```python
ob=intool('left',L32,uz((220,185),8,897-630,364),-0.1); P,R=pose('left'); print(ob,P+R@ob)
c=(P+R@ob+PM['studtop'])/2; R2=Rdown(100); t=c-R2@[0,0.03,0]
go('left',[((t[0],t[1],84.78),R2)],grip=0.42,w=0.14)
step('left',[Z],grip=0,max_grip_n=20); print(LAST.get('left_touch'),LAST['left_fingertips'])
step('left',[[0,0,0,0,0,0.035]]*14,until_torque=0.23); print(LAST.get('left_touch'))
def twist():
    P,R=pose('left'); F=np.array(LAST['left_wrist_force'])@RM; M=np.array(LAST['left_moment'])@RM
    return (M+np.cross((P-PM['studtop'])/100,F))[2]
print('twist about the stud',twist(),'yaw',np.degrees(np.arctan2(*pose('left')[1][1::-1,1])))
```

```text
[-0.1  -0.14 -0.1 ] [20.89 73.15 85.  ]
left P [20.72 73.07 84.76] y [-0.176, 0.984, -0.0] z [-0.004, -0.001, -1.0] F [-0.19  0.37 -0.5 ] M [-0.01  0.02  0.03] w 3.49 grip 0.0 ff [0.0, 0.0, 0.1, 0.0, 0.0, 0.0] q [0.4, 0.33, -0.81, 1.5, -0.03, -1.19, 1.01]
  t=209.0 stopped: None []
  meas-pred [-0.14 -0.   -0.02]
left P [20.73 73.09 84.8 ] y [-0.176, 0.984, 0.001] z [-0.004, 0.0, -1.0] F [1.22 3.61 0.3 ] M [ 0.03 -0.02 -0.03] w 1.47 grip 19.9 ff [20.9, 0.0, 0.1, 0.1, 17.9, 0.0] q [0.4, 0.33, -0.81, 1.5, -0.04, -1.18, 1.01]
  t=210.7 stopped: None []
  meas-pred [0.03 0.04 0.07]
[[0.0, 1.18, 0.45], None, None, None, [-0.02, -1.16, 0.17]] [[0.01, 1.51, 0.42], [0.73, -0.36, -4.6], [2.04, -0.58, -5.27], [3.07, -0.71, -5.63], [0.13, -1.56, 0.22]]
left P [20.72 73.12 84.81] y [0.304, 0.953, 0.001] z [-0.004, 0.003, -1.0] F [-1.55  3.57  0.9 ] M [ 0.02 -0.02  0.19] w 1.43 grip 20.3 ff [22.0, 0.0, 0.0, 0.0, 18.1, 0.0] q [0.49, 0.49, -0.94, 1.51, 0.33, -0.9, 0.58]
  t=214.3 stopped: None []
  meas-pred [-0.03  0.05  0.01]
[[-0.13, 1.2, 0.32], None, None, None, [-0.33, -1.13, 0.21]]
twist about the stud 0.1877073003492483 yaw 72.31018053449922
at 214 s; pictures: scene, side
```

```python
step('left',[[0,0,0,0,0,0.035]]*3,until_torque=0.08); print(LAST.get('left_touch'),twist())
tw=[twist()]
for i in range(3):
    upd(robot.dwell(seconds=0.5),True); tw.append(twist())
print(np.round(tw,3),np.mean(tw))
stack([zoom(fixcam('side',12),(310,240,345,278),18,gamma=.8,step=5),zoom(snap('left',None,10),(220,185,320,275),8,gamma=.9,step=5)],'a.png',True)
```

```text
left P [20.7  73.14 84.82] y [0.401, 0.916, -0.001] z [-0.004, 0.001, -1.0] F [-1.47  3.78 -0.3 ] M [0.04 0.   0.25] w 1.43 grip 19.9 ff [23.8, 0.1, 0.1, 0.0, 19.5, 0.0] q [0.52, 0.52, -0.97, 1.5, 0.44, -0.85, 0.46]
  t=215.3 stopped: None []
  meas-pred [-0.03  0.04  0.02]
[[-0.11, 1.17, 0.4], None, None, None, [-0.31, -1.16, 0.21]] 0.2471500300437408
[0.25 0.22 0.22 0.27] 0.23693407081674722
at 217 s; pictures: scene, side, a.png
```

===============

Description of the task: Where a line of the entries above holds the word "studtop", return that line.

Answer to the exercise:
c=(P+R@ob+PM['studtop'])/2; R2=Rdown(100); t=c-R2@[0,0.03,0]
    return (M+np.cross((P-PM['studtop'])/100,F))[2]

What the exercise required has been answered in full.